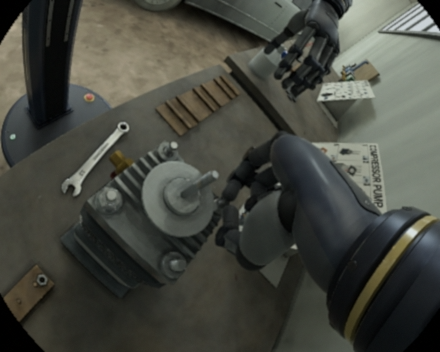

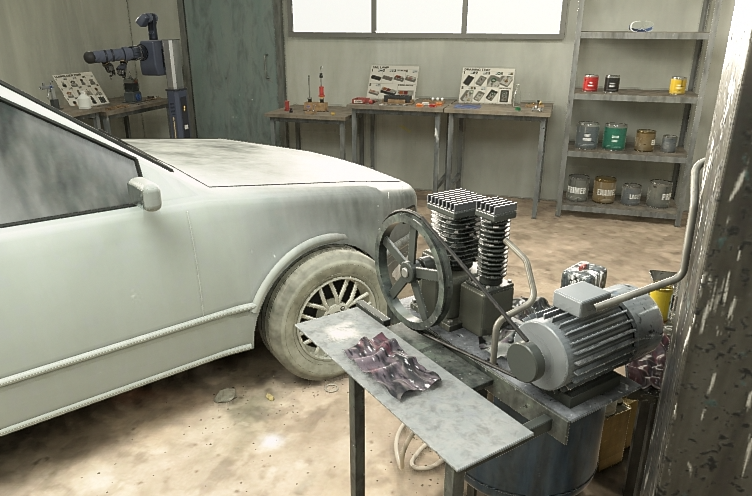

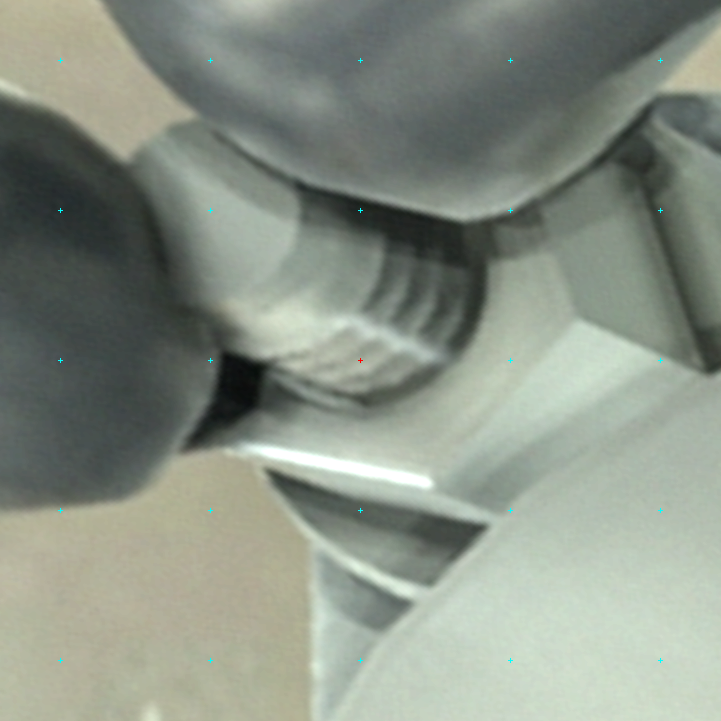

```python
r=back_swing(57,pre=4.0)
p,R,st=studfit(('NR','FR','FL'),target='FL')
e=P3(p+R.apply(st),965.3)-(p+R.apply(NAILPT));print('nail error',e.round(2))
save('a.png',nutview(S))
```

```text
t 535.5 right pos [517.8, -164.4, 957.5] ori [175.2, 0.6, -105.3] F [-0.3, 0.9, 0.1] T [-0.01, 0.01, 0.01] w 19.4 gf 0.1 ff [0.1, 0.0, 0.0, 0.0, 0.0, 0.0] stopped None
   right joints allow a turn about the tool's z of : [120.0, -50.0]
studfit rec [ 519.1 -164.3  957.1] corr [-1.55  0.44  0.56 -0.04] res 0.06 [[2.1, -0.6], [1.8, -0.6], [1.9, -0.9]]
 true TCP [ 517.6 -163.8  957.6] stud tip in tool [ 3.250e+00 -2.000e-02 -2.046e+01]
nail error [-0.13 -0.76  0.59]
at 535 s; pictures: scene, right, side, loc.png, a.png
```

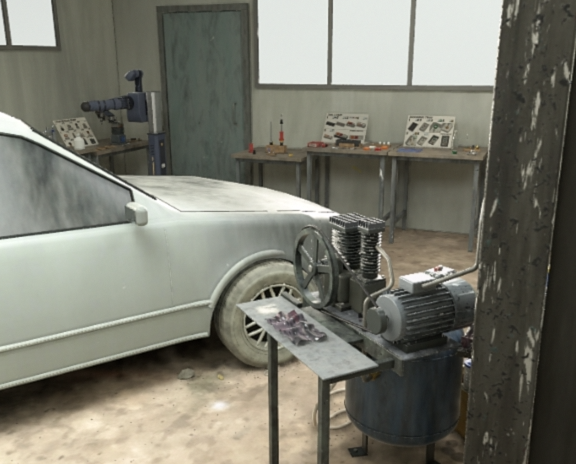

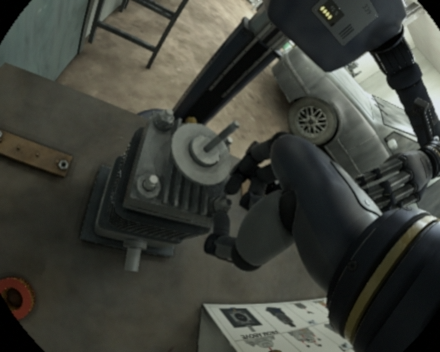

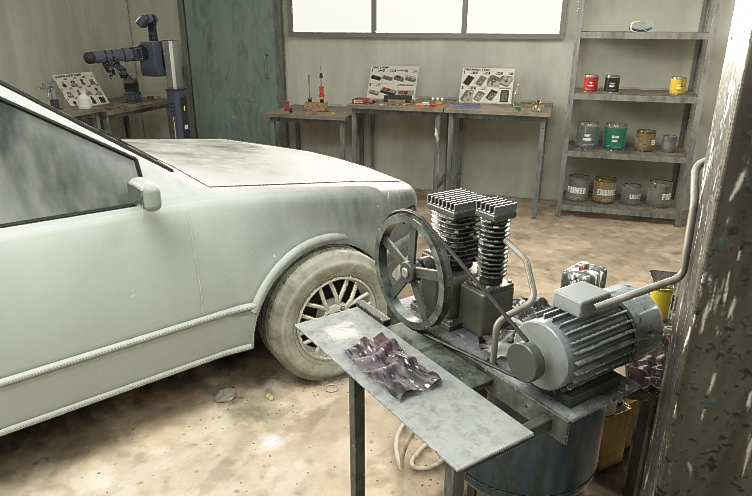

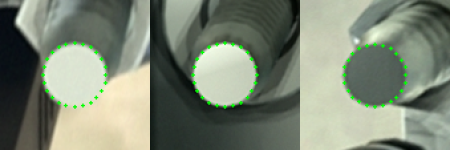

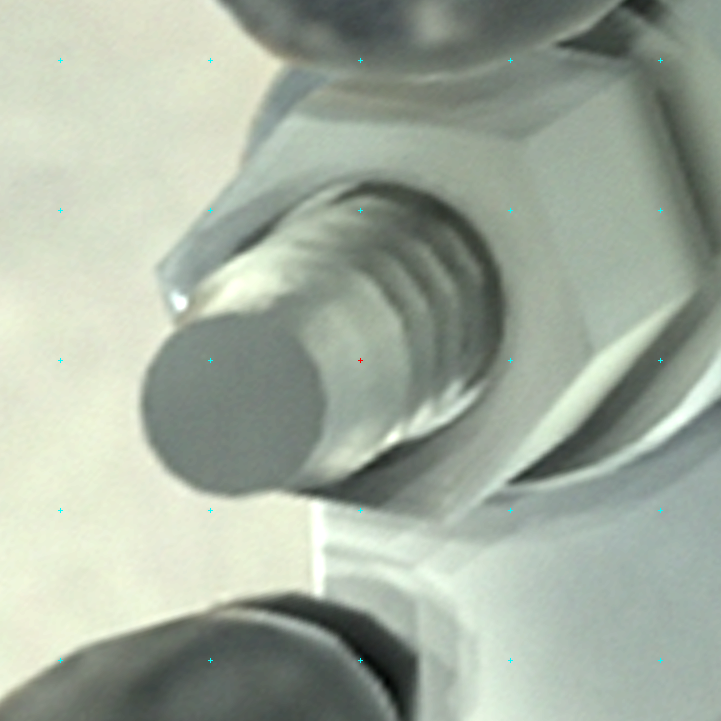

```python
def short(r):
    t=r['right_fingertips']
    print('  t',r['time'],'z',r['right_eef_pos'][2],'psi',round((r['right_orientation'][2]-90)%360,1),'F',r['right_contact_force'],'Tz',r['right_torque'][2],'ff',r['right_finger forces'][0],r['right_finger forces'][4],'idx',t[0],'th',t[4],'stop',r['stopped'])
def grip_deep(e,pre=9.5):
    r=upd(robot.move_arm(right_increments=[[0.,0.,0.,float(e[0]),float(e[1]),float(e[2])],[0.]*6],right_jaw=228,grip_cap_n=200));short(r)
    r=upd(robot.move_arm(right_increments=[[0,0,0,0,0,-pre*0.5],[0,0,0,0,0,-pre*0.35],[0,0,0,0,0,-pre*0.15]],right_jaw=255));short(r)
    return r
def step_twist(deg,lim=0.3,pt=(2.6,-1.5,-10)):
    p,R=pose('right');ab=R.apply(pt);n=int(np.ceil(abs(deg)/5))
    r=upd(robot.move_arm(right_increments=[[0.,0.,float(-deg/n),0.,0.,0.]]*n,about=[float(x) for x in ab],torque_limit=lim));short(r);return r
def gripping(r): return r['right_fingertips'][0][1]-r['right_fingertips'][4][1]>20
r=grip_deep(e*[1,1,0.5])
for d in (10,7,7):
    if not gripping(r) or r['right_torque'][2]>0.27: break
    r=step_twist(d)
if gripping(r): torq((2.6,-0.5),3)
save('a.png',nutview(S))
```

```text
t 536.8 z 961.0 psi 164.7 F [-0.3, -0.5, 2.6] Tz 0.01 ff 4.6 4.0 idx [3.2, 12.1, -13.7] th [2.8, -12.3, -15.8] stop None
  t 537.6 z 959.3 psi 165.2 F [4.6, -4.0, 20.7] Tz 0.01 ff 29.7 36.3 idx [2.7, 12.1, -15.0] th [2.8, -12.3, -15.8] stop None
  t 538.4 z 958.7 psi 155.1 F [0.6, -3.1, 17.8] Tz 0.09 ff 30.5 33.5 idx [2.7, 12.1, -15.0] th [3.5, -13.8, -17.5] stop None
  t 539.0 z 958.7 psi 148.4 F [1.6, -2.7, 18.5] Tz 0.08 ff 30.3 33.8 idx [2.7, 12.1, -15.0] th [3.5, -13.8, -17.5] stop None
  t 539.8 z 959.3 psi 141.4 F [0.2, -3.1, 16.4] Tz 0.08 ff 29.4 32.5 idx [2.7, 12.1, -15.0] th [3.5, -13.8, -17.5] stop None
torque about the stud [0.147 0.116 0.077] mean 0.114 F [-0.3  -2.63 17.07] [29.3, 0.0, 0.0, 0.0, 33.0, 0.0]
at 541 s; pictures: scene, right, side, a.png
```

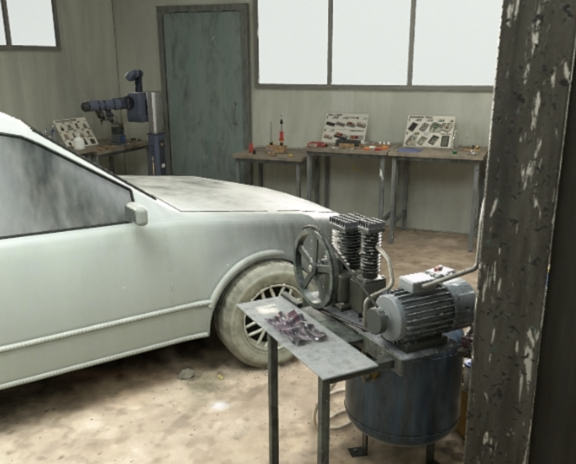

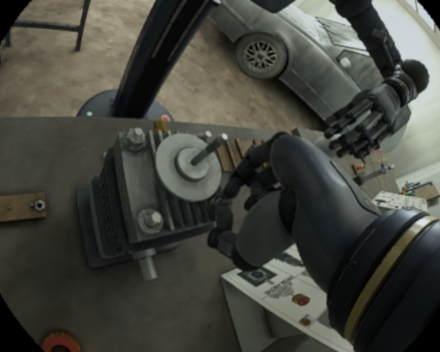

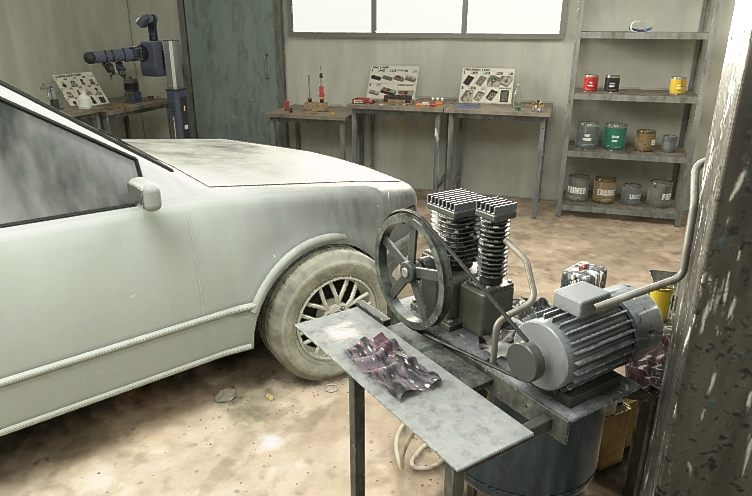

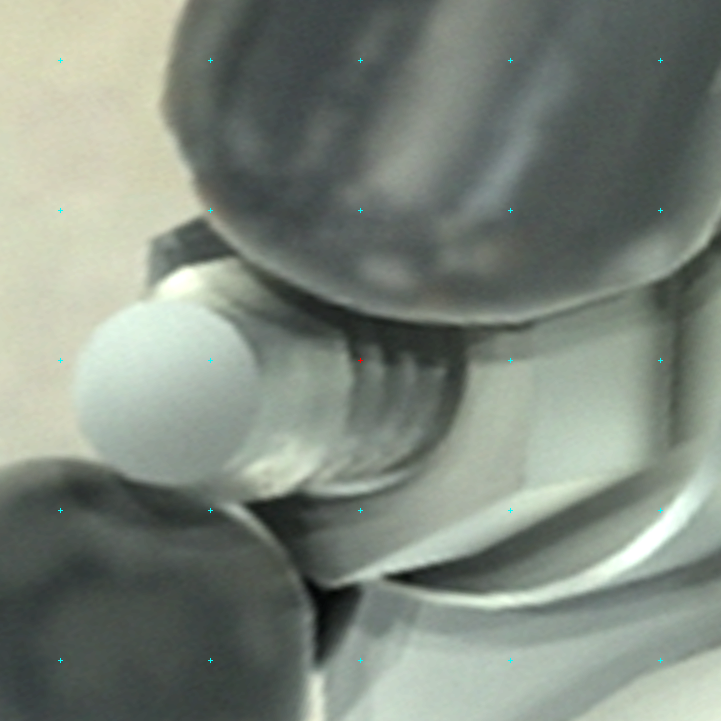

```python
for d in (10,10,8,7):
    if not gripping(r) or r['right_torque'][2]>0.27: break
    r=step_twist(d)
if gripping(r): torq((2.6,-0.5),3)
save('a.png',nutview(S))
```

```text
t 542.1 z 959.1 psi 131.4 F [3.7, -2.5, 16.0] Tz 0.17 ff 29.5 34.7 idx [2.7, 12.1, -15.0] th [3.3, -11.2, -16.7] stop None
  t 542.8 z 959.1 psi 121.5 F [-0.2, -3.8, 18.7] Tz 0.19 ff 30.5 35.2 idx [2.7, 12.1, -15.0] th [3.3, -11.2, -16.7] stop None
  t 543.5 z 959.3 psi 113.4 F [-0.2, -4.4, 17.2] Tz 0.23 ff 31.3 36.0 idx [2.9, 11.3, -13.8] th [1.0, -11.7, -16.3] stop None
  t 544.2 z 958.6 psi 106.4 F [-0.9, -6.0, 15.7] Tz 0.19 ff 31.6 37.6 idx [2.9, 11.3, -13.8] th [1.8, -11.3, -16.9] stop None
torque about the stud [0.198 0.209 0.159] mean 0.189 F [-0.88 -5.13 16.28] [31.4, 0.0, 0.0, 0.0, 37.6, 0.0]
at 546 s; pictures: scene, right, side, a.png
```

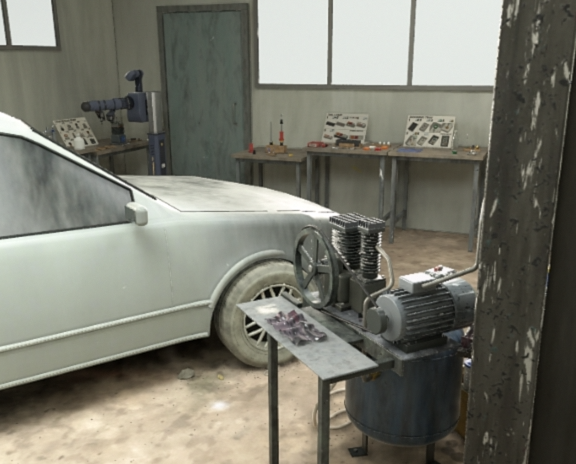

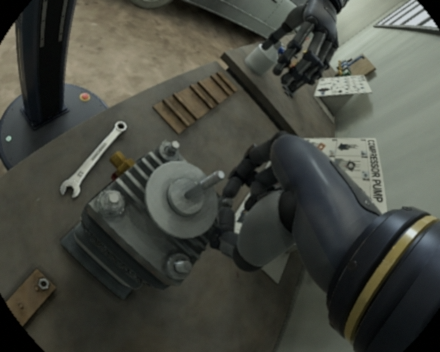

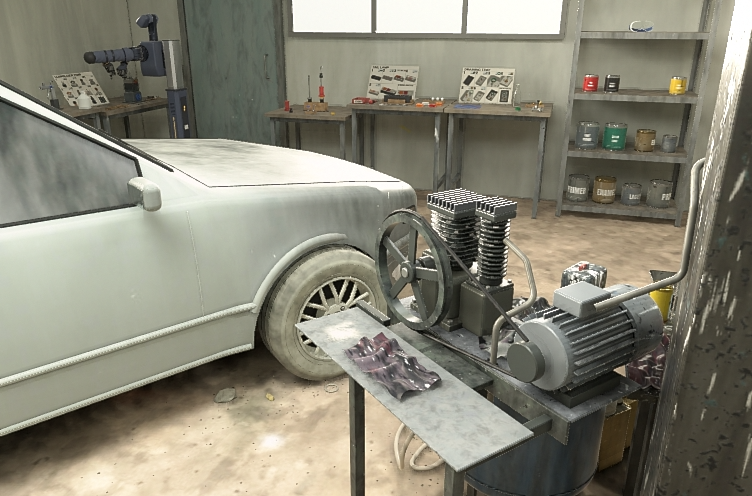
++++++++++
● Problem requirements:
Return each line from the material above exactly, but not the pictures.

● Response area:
```python
r=back_swing(57,pre=4.0)
p,R,st=studfit(('NR','FR','FL'),target='FL')
e=P3(p+R.apply(st),965.3)-(p+R.apply(NAILPT));print('nail error',e.round(2))
save('a.png',nutview(S))
```

```text
t 535.5 right pos [517.8, -164.4, 957.5] ori [175.2, 0.6, -105.3] F [-0.3, 0.9, 0.1] T [-0.01, 0.01, 0.01] w 19.4 gf 0.1 ff [0.1, 0.0, 0.0, 0.0, 0.0, 0.0] stopped None
   right joints allow a turn about the tool's z of : [120.0, -50.0]
studfit rec [ 519.1 -164.3  957.1] corr [-1.55  0.44  0.56 -0.04] res 0.06 [[2.1, -0.6], [1.8, -0.6], [1.9, -0.9]]
 true TCP [ 517.6 -163.8  957.6] stud tip in tool [ 3.250e+00 -2.000e-02 -2.046e+01]
nail error [-0.13 -0.76  0.59]
at 535 s; pictures: scene, right, side, loc.png, a.png
```






```python
def short(r):
    t=r['right_fingertips']
    print('  t',r['time'],'z',r['right_eef_pos'][2],'psi',round((r['right_orientation'][2]-90)%360,1),'F',r['right_contact_force'],'Tz',r['right_torque'][2],'ff',r['right_finger forces'][0],r['right_finger forces'][4],'idx',t[0],'th',t[4],'stop',r['stopped'])
def grip_deep(e,pre=9.5):
    r=upd(robot.move_arm(right_increments=[[0.,0.,0.,float(e[0]),float(e[1]),float(e[2])],[0.]*6],right_jaw=228,grip_cap_n=200));short(r)
    r=upd(robot.move_arm(right_increments=[[0,0,0,0,0,-pre*0.5],[0,0,0,0,0,-pre*0.35],[0,0,0,0,0,-pre*0.15]],right_jaw=255));short(r)
    return r
def step_twist(deg,lim=0.3,pt=(2.6,-1.5,-10)):
    p,R=pose('right');ab=R.apply(pt);n=int(np.ceil(abs(deg)/5))
    r=upd(robot.move_arm(right_increments=[[0.,0.,float(-deg/n),0.,0.,0.]]*n,about=[float(x) for x in ab],torque_limit=lim));short(r);return r
def gripping(r): return r['right_fingertips'][0][1]-r['right_fingertips'][4][1]>20
r=grip_deep(e*[1,1,0.5])
for d in (10,7,7):
    if not gripping(r) or r['right_torque'][2]>0.27: break
    r=step_twist(d)
if gripping(r): torq((2.6,-0.5),3)
save('a.png',nutview(S))
```

```text
t 536.8 z 961.0 psi 164.7 F [-0.3, -0.5, 2.6] Tz 0.01 ff 4.6 4.0 idx [3.2, 12.1, -13.7] th [2.8, -12.3, -15.8] stop None
  t 537.6 z 959.3 psi 165.2 F [4.6, -4.0, 20.7] Tz 0.01 ff 29.7 36.3 idx [2.7, 12.1, -15.0] th [2.8, -12.3, -15.8] stop None
  t 538.4 z 958.7 psi 155.1 F [0.6, -3.1, 17.8] Tz 0.09 ff 30.5 33.5 idx [2.7, 12.1, -15.0] th [3.5, -13.8, -17.5] stop None
  t 539.0 z 958.7 psi 148.4 F [1.6, -2.7, 18.5] Tz 0.08 ff 30.3 33.8 idx [2.7, 12.1, -15.0] th [3.5, -13.8, -17.5] stop None
  t 539.8 z 959.3 psi 141.4 F [0.2, -3.1, 16.4] Tz 0.08 ff 29.4 32.5 idx [2.7, 12.1, -15.0] th [3.5, -13.8, -17.5] stop None
torque about the stud [0.147 0.116 0.077] mean 0.114 F [-0.3  -2.63 17.07] [29.3, 0.0, 0.0, 0.0, 33.0, 0.0]
at 541 s; pictures: scene, right, side, a.png
```





```python
for d in (10,10,8,7):
    if not gripping(r) or r['right_torque'][2]>0.27: break
    r=step_twist(d)
if gripping(r): torq((2.6,-0.5),3)
save('a.png',nutview(S))
```

```text
t 542.1 z 959.1 psi 131.4 F [3.7, -2.5, 16.0] Tz 0.17 ff 29.5 34.7 idx [2.7, 12.1, -15.0] th [3.3, -11.2, -16.7] stop None
  t 542.8 z 959.1 psi 121.5 F [-0.2, -3.8, 18.7] Tz 0.19 ff 30.5 35.2 idx [2.7, 12.1, -15.0] th [3.3, -11.2, -16.7] stop None
  t 543.5 z 959.3 psi 113.4 F [-0.2, -4.4, 17.2] Tz 0.23 ff 31.3 36.0 idx [2.9, 11.3, -13.8] th [1.0, -11.7, -16.3] stop None
  t 544.2 z 958.6 psi 106.4 F [-0.9, -6.0, 15.7] Tz 0.19 ff 31.6 37.6 idx [2.9, 11.3, -13.8] th [1.8, -11.3, -16.9] stop None
torque about the stud [0.198 0.209 0.159] mean 0.189 F [-0.88 -5.13 16.28] [31.4, 0.0, 0.0, 0.0, 37.6, 0.0]
at 546 s; pictures: scene, right, side, a.png
```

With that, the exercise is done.